Error-Code Reference

Code Meaning Action
ERR_TICKET_004 Jira API returned a transient error Requeue with backoff; the search-first flow makes retry safe
ERR_TICKET_011 Idempotency claim store unreachable Pause; do not create issues you cannot dedupe
ERR_TICKET_021 Field payload rejected by Jira (invalid field/value) DLQ; fix the field mapping for the project schema
ERR_TICKET_031 Create succeeded but label stamp failed Reconcile by JQL; adopt the existing issue
ERR_TICKET_042 Two issues found for one external id Merge onto the older issue; record the merge

Operational Notes

  • Search before create, always.
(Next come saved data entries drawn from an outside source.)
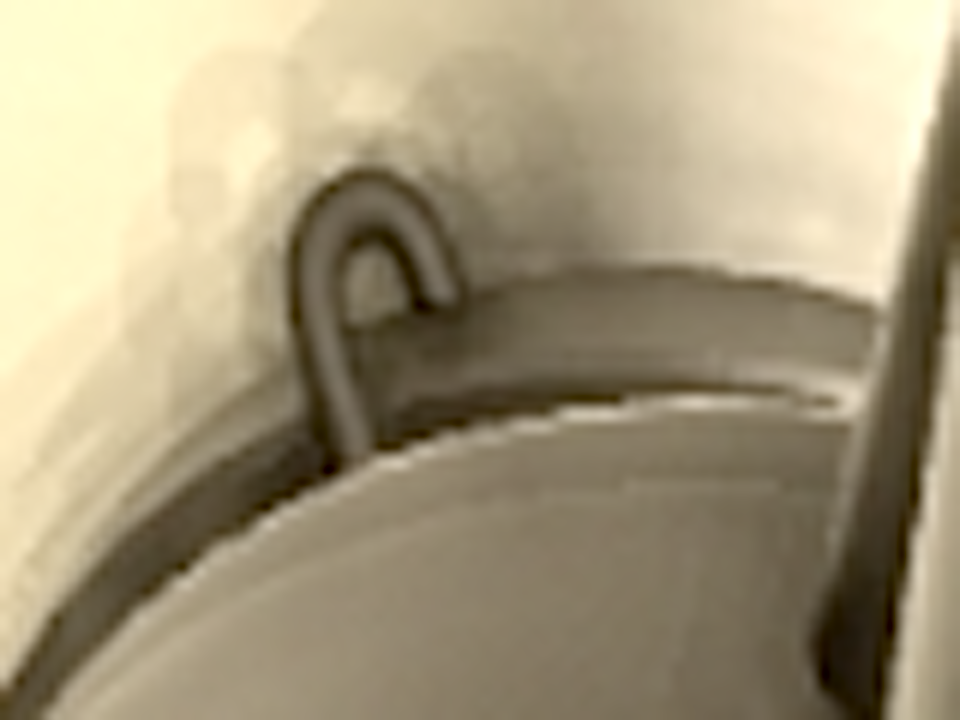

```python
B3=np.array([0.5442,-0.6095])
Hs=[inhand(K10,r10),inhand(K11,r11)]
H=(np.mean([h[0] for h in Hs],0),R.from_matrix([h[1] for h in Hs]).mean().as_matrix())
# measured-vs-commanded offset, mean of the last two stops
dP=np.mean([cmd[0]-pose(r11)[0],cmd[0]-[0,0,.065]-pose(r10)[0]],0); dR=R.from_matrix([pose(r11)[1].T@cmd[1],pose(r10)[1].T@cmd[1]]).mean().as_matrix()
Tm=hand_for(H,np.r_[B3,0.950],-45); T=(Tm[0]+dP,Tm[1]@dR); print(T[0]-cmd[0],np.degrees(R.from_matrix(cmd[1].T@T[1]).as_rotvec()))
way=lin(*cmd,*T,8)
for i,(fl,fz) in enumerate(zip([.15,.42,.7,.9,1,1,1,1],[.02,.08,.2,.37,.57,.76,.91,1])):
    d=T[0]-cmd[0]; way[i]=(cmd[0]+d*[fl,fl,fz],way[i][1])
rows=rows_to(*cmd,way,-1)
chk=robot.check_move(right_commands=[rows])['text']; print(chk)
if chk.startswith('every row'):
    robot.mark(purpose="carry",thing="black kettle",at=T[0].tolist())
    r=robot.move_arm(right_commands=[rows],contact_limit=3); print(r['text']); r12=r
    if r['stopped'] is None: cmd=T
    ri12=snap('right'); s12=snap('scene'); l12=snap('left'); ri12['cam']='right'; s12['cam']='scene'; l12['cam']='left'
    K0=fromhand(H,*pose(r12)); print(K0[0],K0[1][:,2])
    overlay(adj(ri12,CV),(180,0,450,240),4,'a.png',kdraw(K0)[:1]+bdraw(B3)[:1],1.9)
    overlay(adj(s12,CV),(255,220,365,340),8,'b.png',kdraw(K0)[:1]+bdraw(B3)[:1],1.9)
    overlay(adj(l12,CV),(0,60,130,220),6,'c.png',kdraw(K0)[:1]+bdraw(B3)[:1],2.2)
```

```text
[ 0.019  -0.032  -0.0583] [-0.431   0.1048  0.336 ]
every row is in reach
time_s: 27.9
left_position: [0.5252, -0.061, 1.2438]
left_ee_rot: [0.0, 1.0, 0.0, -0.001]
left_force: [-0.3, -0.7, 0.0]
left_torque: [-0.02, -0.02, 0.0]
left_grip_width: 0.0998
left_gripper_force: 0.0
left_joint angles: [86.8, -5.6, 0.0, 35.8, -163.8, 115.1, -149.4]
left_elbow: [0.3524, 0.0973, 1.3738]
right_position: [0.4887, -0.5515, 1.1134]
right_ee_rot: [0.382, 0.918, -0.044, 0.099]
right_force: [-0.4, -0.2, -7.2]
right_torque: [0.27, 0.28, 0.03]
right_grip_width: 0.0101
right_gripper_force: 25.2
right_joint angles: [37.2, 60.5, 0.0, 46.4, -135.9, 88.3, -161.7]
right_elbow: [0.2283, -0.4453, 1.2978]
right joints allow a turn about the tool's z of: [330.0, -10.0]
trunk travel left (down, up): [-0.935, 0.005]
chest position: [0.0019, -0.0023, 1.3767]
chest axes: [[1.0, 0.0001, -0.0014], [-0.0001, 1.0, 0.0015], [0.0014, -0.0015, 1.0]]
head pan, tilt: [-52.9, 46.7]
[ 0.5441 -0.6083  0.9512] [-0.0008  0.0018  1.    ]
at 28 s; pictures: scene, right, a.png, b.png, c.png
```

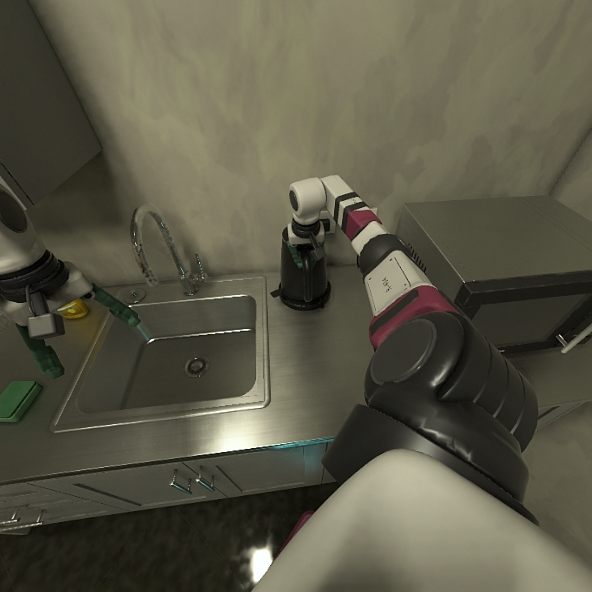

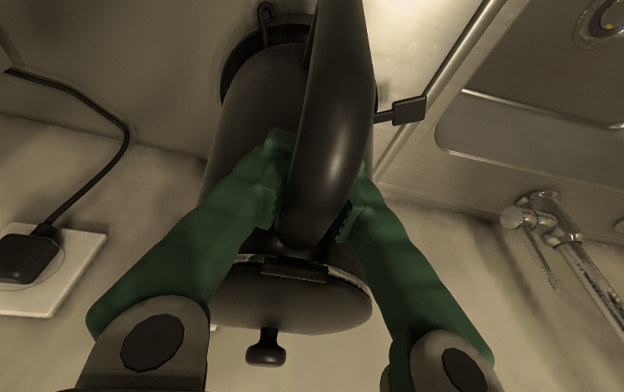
A JQL search on the external-id label is the primary duplicate guard; the create path is only reached on a genuine miss.
  • Stamp a stable external id. Use the case id in a dedicated label or field so one incident maps to one issue forever, regardless of redelivery.
  • Debounce updates during storms. A rapidly climbing case should produce one periodic issue update, not one per hit, to respect Jira’s rate limits.
  • Keep credentials in a secrets manager. Never embed Jira tokens in the playbook; use short-lived credentials injected at runtime.

Verification Checklist

FAQ

How do I make Jira issue creation idempotent when the API is not?

Store a stable external identifier — the case id — in a Jira label or custom field, and search for it before every create. A hit updates the existing issue; a miss creates one and stamps the id. Because the API’s create endpoint always opens a new issue, this search-first pattern is what makes your integration idempotent, so redeliveries and retries converge on one issue rather than a pile of duplicates.

How do I stop two workers from both creating the issue?

Guard the create with a local idempotency claim so exactly one worker proceeds to create while the other, having lost the claim, re-runs the JQL search and adopts the winner’s issue. Even if the claim store is briefly unavailable and a duplicate slips through, a reconciliation search that merges onto the older issue cleans it up. The search-first flow plus the claim closes the race window that a bare create-if-not-found leaves open.